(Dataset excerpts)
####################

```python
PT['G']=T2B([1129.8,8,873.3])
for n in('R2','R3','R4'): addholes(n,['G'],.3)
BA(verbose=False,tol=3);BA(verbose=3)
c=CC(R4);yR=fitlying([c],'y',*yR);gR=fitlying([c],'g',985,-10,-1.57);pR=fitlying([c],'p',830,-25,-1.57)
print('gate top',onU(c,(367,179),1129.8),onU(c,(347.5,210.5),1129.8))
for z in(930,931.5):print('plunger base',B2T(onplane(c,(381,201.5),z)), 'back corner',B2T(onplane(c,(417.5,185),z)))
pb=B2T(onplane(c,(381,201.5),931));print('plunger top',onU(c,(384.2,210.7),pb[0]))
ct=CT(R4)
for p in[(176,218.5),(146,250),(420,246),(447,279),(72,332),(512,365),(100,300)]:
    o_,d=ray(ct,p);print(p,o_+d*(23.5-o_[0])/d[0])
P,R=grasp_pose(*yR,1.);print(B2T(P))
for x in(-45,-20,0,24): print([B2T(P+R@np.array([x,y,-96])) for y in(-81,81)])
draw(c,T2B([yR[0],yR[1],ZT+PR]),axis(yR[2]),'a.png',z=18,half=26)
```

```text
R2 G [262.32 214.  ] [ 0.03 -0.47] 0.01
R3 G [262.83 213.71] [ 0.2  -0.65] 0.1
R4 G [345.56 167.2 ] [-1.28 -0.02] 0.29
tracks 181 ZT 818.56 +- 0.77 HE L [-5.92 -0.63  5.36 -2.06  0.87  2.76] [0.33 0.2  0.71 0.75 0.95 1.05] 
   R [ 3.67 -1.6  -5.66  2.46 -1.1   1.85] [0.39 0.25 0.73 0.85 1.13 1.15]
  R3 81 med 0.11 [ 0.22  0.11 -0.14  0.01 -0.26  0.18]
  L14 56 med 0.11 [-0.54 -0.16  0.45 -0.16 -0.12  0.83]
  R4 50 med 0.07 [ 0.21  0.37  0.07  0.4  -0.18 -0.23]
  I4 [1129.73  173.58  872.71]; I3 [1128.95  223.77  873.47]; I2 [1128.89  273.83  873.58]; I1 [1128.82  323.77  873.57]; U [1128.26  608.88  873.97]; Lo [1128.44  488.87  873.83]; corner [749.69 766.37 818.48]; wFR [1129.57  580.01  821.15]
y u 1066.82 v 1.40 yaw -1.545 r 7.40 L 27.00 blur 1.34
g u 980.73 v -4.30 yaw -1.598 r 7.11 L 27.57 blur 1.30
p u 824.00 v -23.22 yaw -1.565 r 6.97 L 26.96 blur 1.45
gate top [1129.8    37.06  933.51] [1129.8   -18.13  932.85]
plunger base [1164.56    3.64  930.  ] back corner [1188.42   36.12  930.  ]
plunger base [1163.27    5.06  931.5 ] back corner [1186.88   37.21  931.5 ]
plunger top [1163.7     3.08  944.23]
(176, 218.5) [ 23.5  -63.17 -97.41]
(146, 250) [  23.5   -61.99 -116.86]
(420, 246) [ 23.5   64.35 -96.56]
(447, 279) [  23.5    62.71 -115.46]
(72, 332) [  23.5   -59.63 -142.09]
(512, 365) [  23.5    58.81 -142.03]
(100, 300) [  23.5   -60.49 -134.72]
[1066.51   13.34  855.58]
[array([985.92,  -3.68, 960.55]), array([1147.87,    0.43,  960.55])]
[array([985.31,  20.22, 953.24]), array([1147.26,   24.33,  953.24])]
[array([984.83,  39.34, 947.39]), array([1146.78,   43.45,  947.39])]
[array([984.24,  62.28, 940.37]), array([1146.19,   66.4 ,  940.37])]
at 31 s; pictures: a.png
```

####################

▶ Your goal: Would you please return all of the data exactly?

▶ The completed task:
```python
PT['G']=T2B([1129.8,8,873.3])
for n in('R2','R3','R4'): addholes(n,['G'],.3)
BA(verbose=False,tol=3);BA(verbose=3)
c=CC(R4);yR=fitlying([c],'y',*yR);gR=fitlying([c],'g',985,-10,-1.57);pR=fitlying([c],'p',830,-25,-1.57)
print('gate top',onU(c,(367,179),1129.8),onU(c,(347.5,210.5),1129.8))
for z in(930,931.5):print('plunger base',B2T(onplane(c,(381,201.5),z)), 'back corner',B2T(onplane(c,(417.5,185),z)))
pb=B2T(onplane(c,(381,201.5),931));print('plunger top',onU(c,(384.2,210.7),pb[0]))
ct=CT(R4)
for p in[(176,218.5),(146,250),(420,246),(447,279),(72,332),(512,365),(100,300)]:
    o_,d=ray(ct,p);print(p,o_+d*(23.5-o_[0])/d[0])
P,R=grasp_pose(*yR,1.);print(B2T(P))
for x in(-45,-20,0,24): print([B2T(P+R@np.array([x,y,-96])) for y in(-81,81)])
draw(c,T2B([yR[0],yR[1],ZT+PR]),axis(yR[2]),'a.png',z=18,half=26)
```

```text
R2 G [262.32 214.  ] [ 0.03 -0.47] 0.01
R3 G [262.83 213.71] [ 0.2  -0.65] 0.1
R4 G [345.56 167.2 ] [-1.28 -0.02] 0.29
tracks 181 ZT 818.56 +- 0.77 HE L [-5.92 -0.63  5.36 -2.06  0.87  2.76] [0.33 0.2  0.71 0.75 0.95 1.05] 
   R [ 3.67 -1.6  -5.66  2.46 -1.1   1.85] [0.39 0.25 0.73 0.85 1.13 1.15]
  R3 81 med 0.11 [ 0.22  0.11 -0.14  0.01 -0.26  0.18]
  L14 56 med 0.11 [-0.54 -0.16  0.45 -0.16 -0.12  0.83]
  R4 50 med 0.07 [ 0.21  0.37  0.07  0.4  -0.18 -0.23]
  I4 [1129.73  173.58  872.71]; I3 [1128.95  223.77  873.47]; I2 [1128.89  273.83  873.58]; I1 [1128.82  323.77  873.57]; U [1128.26  608.88  873.97]; Lo [1128.44  488.87  873.83]; corner [749.69 766.37 818.48]; wFR [1129.57  580.01  821.15]
y u 1066.82 v 1.40 yaw -1.545 r 7.40 L 27.00 blur 1.34
g u 980.73 v -4.30 yaw -1.598 r 7.11 L 27.57 blur 1.30
p u 824.00 v -23.22 yaw -1.565 r 6.97 L 26.96 blur 1.45
gate top [1129.8    37.06  933.51] [1129.8   -18.13  932.85]
plunger base [1164.56    3.64  930.  ] back corner [1188.42   36.12  930.  ]
plunger base [1163.27    5.06  931.5 ] back corner [1186.88   37.21  931.5 ]
plunger top [1163.7     3.08  944.23]
(176, 218.5) [ 23.5  -63.17 -97.41]
(146, 250) [  23.5   -61.99 -116.86]
(420, 246) [ 23.5   64.35 -96.56]
(447, 279) [  23.5    62.71 -115.46]
(72, 332) [  23.5   -59.63 -142.09]
(512, 365) [  23.5    58.81 -142.03]
(100, 300) [  23.5   -60.49 -134.72]
[1066.51   13.34  855.58]
[array([985.92,  -3.68, 960.55]), array([1147.87,    0.43,  960.55])]
[array([985.31,  20.22, 953.24]), array([1147.26,   24.33,  953.24])]
[array([984.83,  39.34, 947.39]), array([1146.78,   43.45,  947.39])]
[array([984.24,  62.28, 940.37]), array([1146.19,   66.4 ,  940.37])]
at 31 s; pictures: a.png
```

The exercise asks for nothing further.